In that sense, he recalled that infrastructure requires permanent resources to operate and maintain. “Roads need maintenance, hospitals need staff, and schools need teachers and technical resources,” he said. In his opinion, the discussion about infrastructure should not focus only on how much is invested, but also on the State’s capacity to sustain those investments in the long term.

The undersecretary also pointed out that Segeplan is working on the modernization of the public investment computer system and the interoperability of state platforms to improve project monitoring.

As he explained, the lack of connection between systems makes it difficult to know precisely who executes the works, how they progress and what results they generate. “If we want to know who is the executor of a work, we have to follow an entire search route. It would be very different if the systems were interconnected,” he stated.

They ask to launch the DIPP

Another issue addressed was the situation of the Directorate of Priority Road Projects (DIPP), created to develop strategic road infrastructure projects, but which still faces challenges to fully begin operations.

Asked about this, Ardón indicated that, From the perspective of the construction sector, the current regulations already provide sufficient tools to begin implementing the model contemplated in the law.. “From the sector we recognize that the law is not perfect, but we have the tools and mechanisms currently with the law approved and in force that should allow us to begin applying it,” he stated.

The director pointed out that the country has dedicated a good part of the debate to possible legal reforms, when one of the immediate challenges is to complete the pending regulations and allow the institution to begin operating.

Claudia Cáceres, general manager of the DIPP, confirmed that the regulation is still under review and that it was recently returned by the Attorney General’s Office (PGN) with observations.

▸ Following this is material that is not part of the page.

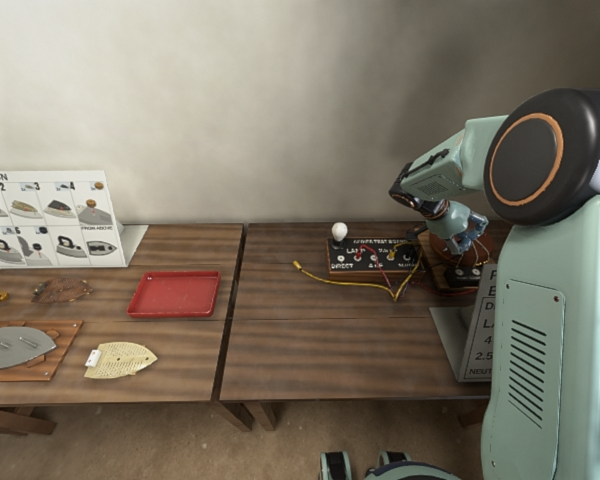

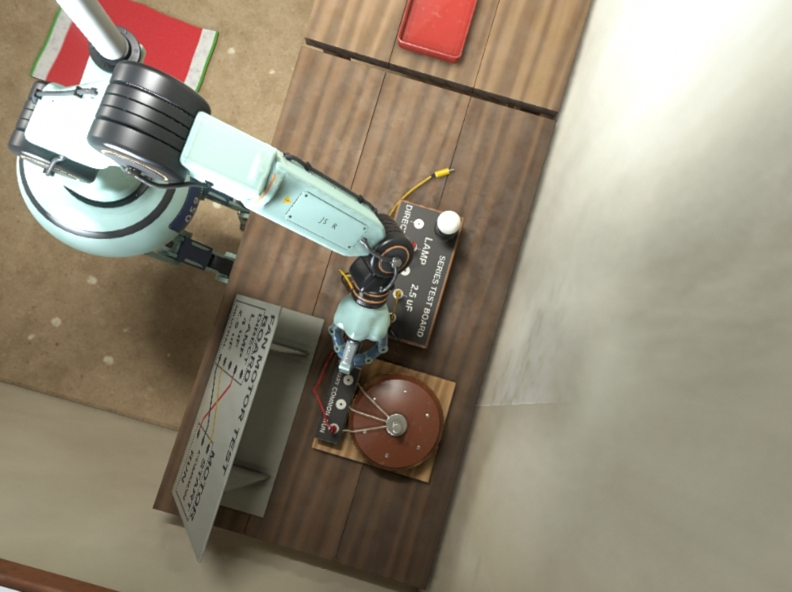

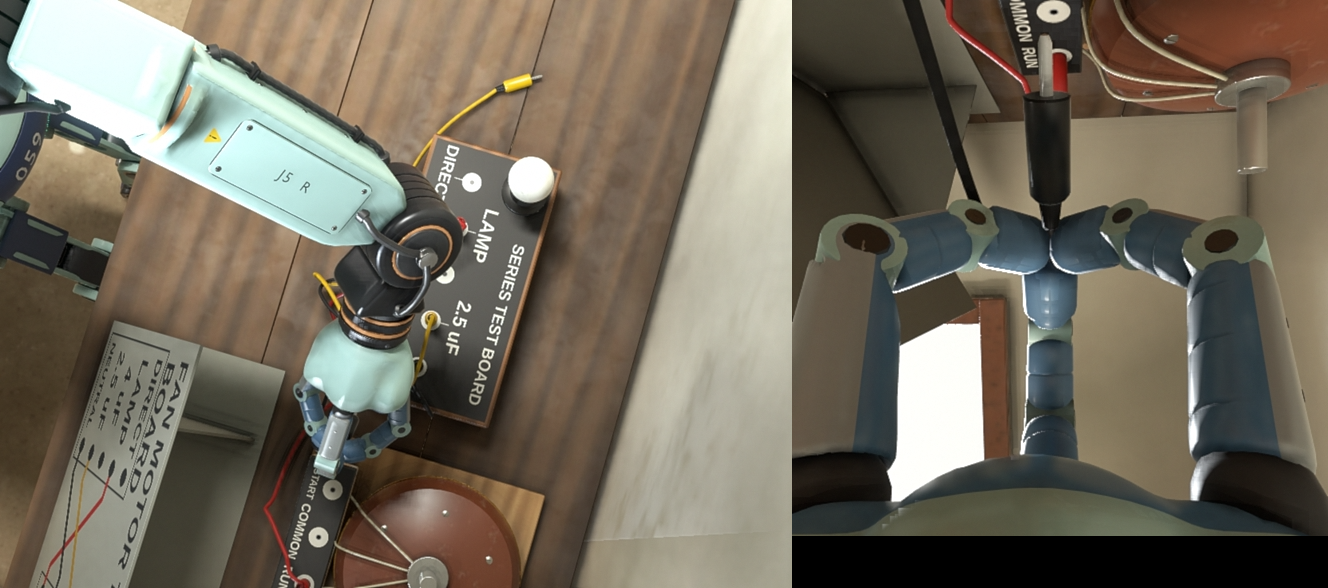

As he explained, the observations were analyzed in a technical panel made up of advisors from the institutions that make up the DIPP board. “The observations were already addressed, the arguments of how they were incorporated or, in some cases, why it was not legally appropriate to incorporate them,” he indicated.

Cáceres pointed out that Currently, work is being done on the integration of the file to send the regulations back to the PGN. “I hope that by the middle of next week, at the latest, the regulations will be back in the PGN so that they can get to know it again,” he stated.

The official acknowledged that there are delays with respect to the deadlines established by law. “Yes, we are a little behind on the deadlines. The regulations had to be published in November of last year and we are almost in July 2026 and we still don’t have it,” he said.

At your discretion, The approval of the regulation is key because several of the mechanisms contemplated in the law depend on that instrument to begin to operate.. Among them is the Fund for Priority Road Infrastructure Works (Fovip), which must finance part of the institution’s activities.

“Much of this is tied to the regulations, because we cannot request the transfer of funds to Fovip because it is not created, and it cannot be created if there is no regulation that says how it works,” he explained.

Despite the delays, Cáceres assured that the entity continues working on internal regulations, specific regulations and job profiles to form the technical team that must operate the institution. “We will continue working on these issues so that when the regulation comes out we are ready and do not further delay the start of operation,” he stated.

Regarding expectations for the coming months, he indicated that The immediate priority is to obtain the endorsement of the PGN and move towards the publication of the regulations. “I would hope that the DIPP, in a couple of months, will be able to have the regulations issued,” he said.